Мир принимается ставить ему ловушки: неведомый и замечательный вкус разной еды, прямоугольник утреннего солнца на полу, в котором так приятно полежать, движения собственного тела, собственные лапки, хвостик, озорно подзадоривающий поиграть с собой, ласка человеческой руки, от которой медленно созревает безотчетная проказливость, радость, распирающая тело и вызывающая потребность в совершенно новых, внезапных и рискованных движениях, — все это подкупает, убеждает и поощряет принять эксперимент жизни и согласиться с ним.
И еще. Нимрод начинает постигать, что все, ему здесь подстраиваемое, несмотря на видимость новизны, по сути что-то, что уже было — причем многократно, бесконечно многократно. Тело его узнает ситуации, впечатления и предметы. В сущности, все это не очень-то его и удивляет. При каждой новой ситуации он ныряет в собственную память, в глубинную память естества, и на ощупь лихорадочно ищет, и, случается, обнаруживает соответствующую реакцию уже готовой: мудрость поколений, заложенную в его плазму, в его нервы. Он обнаруживает какие-то поступки, решения, о которых знать не знал, что они уже созрели и ожидали повода явиться.
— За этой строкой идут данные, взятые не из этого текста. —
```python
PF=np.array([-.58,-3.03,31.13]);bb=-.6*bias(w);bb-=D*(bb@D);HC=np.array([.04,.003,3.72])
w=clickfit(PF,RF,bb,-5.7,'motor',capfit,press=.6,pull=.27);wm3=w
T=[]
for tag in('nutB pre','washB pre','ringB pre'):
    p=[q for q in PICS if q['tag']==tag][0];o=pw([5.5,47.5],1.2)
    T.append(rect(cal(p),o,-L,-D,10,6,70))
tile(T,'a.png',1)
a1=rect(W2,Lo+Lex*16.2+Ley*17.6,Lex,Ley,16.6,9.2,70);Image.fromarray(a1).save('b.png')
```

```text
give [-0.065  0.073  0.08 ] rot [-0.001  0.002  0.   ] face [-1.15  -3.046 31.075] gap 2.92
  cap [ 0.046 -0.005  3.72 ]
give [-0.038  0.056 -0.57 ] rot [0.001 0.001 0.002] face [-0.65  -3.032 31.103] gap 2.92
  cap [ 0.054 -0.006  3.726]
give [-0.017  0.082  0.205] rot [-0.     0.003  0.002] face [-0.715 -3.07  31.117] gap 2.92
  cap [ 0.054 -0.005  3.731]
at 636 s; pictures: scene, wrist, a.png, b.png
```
Обстановка юной жизни — кухня с пахучими лоханями, с интригующе сложно пахнущими тряпками, со шлепаньем туфель Адели, с ее шумной возней — больше не страшна. Он приучился считать кухню своим владением, освоился и стал относительно ее развивать в себе смутное ощущение причастности, отечества.
Разве что внезапно разражался катаклизм в виде мытья полов — ниспровержение законов природы, выплески теплого щелока, подтекающие под мебель, и грозное шварканье Аделиных щеток.
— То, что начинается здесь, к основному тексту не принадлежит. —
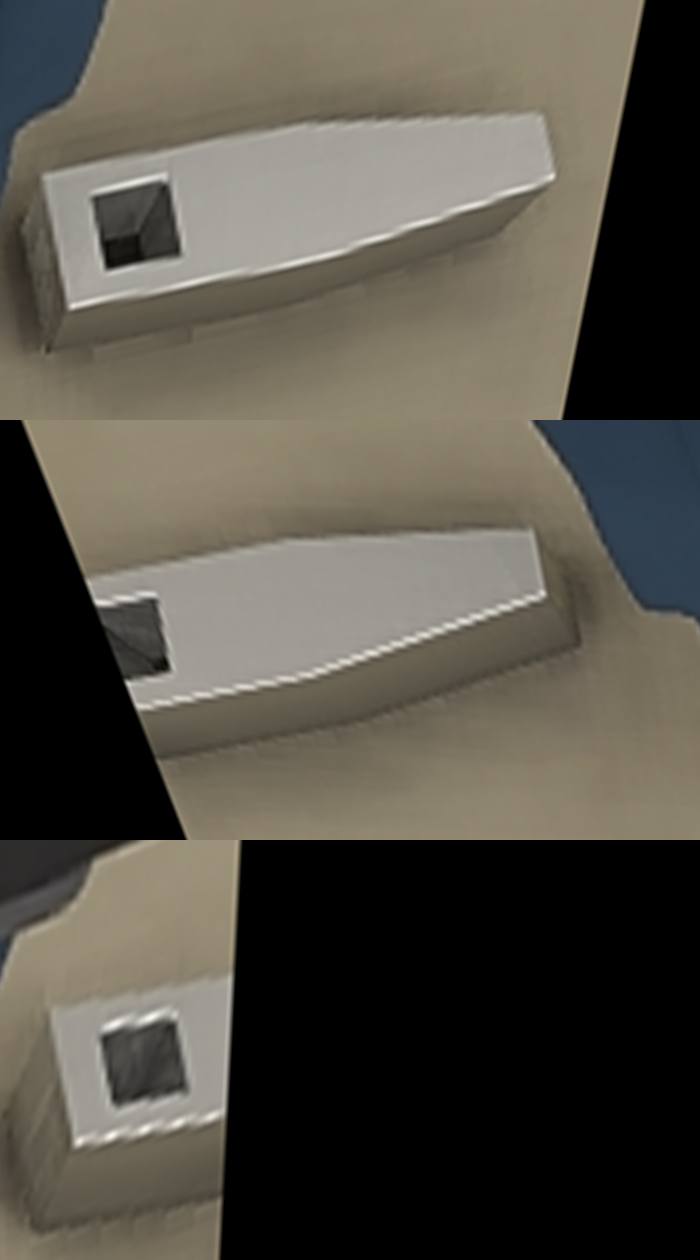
Опасность, однако, проходит, щетка, смирённая и неподвижная, тихо лежит в углу, сохнущий пол славно пахнет мокрым деревом. Нимрод, снова обретший на собственной территории положенные права и свободу, чувствует непреодолимую охоту хватать зубами старый плед на полу и что есть силы трепать его так и этак. Укрощение стихий переполняет его невыразимой радостью.
Вдруг он замирает как вкопанный: впереди, в каких-то трех щенячьих шагах, движется черное страшилище, чудо-юдо, спешащее на прутиках многих непонятных ног. Потрясенный Нимрод следит взглядом за косым курсом поблескивающего насекомого, не спуская глаз с его плоского, безголового и слепого тулова, движимого невероятной расторопностью паучьих ног.
Что-то при виде всего этого подкатывает, набухает что-то, что-то зреет в нем, чего он и сам пока не поймет, словно бы некий гнев или страх, но какой-то приятный и связанный с судорогой силы, самоощущения, агрессивности.
И он вдруг припадает на передние лапки и исторгает из себя голос, самому ему еще неведомый, чужой, совершенно непохожий на всегдашнее поскуливанье.
Он исторгает его еще раз и еще — тонким дискантом, который всякий раз срывается.
Но напрасно честит он насекомое на этом новом, рожденном внезапным вдохновением языке. В категориях тараканьего сознания нет места таковой тираде, и насекомое продолжает свой косой бег в угол кухни движениями, освященными вековым тараканьим ритуалом.
Однако чувство ненависти еще непостоянно и несильно в душе щенка. Вновь охватившая его радость бытия оборачивает всякое чувство весельем. Нимрод продолжает тявкать, но суть лая незаметно как-то изменилась. Он теперь — самопародия, желание во что бы то ни стало выразить неизъяснимую удачу ошеломительного этого действа жизни, исполненного остроты, неожиданной жути и потрясающих поворотов.